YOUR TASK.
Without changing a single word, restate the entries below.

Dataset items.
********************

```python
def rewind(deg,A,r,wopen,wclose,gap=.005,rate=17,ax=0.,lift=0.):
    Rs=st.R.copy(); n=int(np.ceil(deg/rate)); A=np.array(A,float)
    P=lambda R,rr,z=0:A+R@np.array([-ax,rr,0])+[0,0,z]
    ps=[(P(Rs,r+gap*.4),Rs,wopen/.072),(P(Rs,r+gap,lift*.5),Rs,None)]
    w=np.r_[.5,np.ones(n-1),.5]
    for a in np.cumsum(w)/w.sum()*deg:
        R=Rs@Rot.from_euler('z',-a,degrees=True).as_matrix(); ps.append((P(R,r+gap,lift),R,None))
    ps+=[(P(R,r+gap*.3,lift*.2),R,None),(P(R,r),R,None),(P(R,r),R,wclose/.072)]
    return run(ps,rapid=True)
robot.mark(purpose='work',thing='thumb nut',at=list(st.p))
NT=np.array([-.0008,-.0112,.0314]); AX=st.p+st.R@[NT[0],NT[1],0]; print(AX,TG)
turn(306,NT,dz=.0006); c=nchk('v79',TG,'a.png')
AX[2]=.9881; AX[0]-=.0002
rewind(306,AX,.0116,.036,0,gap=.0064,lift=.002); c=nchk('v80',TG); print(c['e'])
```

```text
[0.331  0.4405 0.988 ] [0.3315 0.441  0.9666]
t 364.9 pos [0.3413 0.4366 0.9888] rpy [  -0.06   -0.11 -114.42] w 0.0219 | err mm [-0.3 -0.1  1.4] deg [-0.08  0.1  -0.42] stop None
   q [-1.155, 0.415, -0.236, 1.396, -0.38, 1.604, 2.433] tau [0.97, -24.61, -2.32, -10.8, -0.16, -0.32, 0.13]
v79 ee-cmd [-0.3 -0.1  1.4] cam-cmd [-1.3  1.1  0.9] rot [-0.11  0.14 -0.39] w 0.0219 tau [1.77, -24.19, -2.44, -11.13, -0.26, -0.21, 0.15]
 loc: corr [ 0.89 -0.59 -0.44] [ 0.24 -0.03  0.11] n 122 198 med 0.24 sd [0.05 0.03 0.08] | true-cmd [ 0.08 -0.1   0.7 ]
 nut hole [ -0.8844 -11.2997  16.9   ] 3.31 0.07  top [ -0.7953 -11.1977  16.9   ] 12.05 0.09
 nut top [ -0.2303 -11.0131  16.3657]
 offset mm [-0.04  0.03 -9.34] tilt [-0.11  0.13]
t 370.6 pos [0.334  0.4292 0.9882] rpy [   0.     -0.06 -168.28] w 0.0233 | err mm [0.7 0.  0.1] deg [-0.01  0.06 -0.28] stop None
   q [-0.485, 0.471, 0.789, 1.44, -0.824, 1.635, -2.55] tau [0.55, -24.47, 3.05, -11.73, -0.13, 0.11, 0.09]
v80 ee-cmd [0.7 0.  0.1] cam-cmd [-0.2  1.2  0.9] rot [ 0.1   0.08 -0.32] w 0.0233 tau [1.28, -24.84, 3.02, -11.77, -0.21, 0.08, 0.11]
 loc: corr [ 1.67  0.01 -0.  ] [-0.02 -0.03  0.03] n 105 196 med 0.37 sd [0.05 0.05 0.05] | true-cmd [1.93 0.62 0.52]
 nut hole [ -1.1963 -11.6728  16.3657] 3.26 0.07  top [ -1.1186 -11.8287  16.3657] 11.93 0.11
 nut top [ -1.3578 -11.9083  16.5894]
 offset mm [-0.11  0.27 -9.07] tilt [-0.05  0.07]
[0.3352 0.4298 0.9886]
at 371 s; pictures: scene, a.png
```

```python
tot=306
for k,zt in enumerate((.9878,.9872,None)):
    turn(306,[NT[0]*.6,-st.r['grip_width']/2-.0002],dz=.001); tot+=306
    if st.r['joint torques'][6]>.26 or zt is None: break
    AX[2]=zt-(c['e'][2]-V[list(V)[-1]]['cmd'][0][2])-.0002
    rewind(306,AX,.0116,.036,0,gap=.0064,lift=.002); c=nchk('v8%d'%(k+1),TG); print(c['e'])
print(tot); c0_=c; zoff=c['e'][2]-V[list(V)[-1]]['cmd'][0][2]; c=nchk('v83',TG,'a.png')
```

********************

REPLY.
```python
def rewind(deg,A,r,wopen,wclose,gap=.005,rate=17,ax=0.,lift=0.):
    Rs=st.R.copy(); n=int(np.ceil(deg/rate)); A=np.array(A,float)
    P=lambda R,rr,z=0:A+R@np.array([-ax,rr,0])+[0,0,z]
    ps=[(P(Rs,r+gap*.4),Rs,wopen/.072),(P(Rs,r+gap,lift*.5),Rs,None)]
    w=np.r_[.5,np.ones(n-1),.5]
    for a in np.cumsum(w)/w.sum()*deg:
        R=Rs@Rot.from_euler('z',-a,degrees=True).as_matrix(); ps.append((P(R,r+gap,lift),R,None))
    ps+=[(P(R,r+gap*.3,lift*.2),R,None),(P(R,r),R,None),(P(R,r),R,wclose/.072)]
    return run(ps,rapid=True)
robot.mark(purpose='work',thing='thumb nut',at=list(st.p))
NT=np.array([-.0008,-.0112,.0314]); AX=st.p+st.R@[NT[0],NT[1],0]; print(AX,TG)
turn(306,NT,dz=.0006); c=nchk('v79',TG,'a.png')
AX[2]=.9881; AX[0]-=.0002
rewind(306,AX,.0116,.036,0,gap=.0064,lift=.002); c=nchk('v80',TG); print(c['e'])
```

```text
[0.331  0.4405 0.988 ] [0.3315 0.441  0.9666]
t 364.9 pos [0.3413 0.4366 0.9888] rpy [  -0.06   -0.11 -114.42] w 0.0219 | err mm [-0.3 -0.1  1.4] deg [-0.08  0.1  -0.42] stop None
   q [-1.155, 0.415, -0.236, 1.396, -0.38, 1.604, 2.433] tau [0.97, -24.61, -2.32, -10.8, -0.16, -0.32, 0.13]
v79 ee-cmd [-0.3 -0.1  1.4] cam-cmd [-1.3  1.1  0.9] rot [-0.11  0.14 -0.39] w 0.0219 tau [1.77, -24.19, -2.44, -11.13, -0.26, -0.21, 0.15]
 loc: corr [ 0.89 -0.59 -0.44] [ 0.24 -0.03  0.11] n 122 198 med 0.24 sd [0.05 0.03 0.08] | true-cmd [ 0.08 -0.1   0.7 ]
 nut hole [ -0.8844 -11.2997  16.9   ] 3.31 0.07  top [ -0.7953 -11.1977  16.9   ] 12.05 0.09
 nut top [ -0.2303 -11.0131  16.3657]
 offset mm [-0.04  0.03 -9.34] tilt [-0.11  0.13]
t 370.6 pos [0.334  0.4292 0.9882] rpy [   0.     -0.06 -168.28] w 0.0233 | err mm [0.7 0.  0.1] deg [-0.01  0.06 -0.28] stop None
   q [-0.485, 0.471, 0.789, 1.44, -0.824, 1.635, -2.55] tau [0.55, -24.47, 3.05, -11.73, -0.13, 0.11, 0.09]
v80 ee-cmd [0.7 0.  0.1] cam-cmd [-0.2  1.2  0.9] rot [ 0.1   0.08 -0.32] w 0.0233 tau [1.28, -24.84, 3.02, -11.77, -0.21, 0.08, 0.11]
 loc: corr [ 1.67  0.01 -0.  ] [-0.02 -0.03  0.03] n 105 196 med 0.37 sd [0.05 0.05 0.05] | true-cmd [1.93 0.62 0.52]
 nut hole [ -1.1963 -11.6728  16.3657] 3.26 0.07  top [ -1.1186 -11.8287  16.3657] 11.93 0.11
 nut top [ -1.3578 -11.9083  16.5894]
 offset mm [-0.11  0.27 -9.07] tilt [-0.05  0.07]
[0.3352 0.4298 0.9886]
at 371 s; pictures: scene, a.png
```

```python
tot=306
for k,zt in enumerate((.9878,.9872,None)):
    turn(306,[NT[0]*.6,-st.r['grip_width']/2-.0002],dz=.001); tot+=306
    if st.r['joint torques'][6]>.26 or zt is None: break
    AX[2]=zt-(c['e'][2]-V[list(V)[-1]]['cmd'][0][2])-.0002
    rewind(306,AX,.0116,.036,0,gap=.0064,lift=.002); c=nchk('v8%d'%(k+1),TG); print(c['e'])
print(tot); c0_=c; zoff=c['e'][2]-V[list(V)[-1]]['cmd'][0][2]; c=nchk('v83',TG,'a.png')
```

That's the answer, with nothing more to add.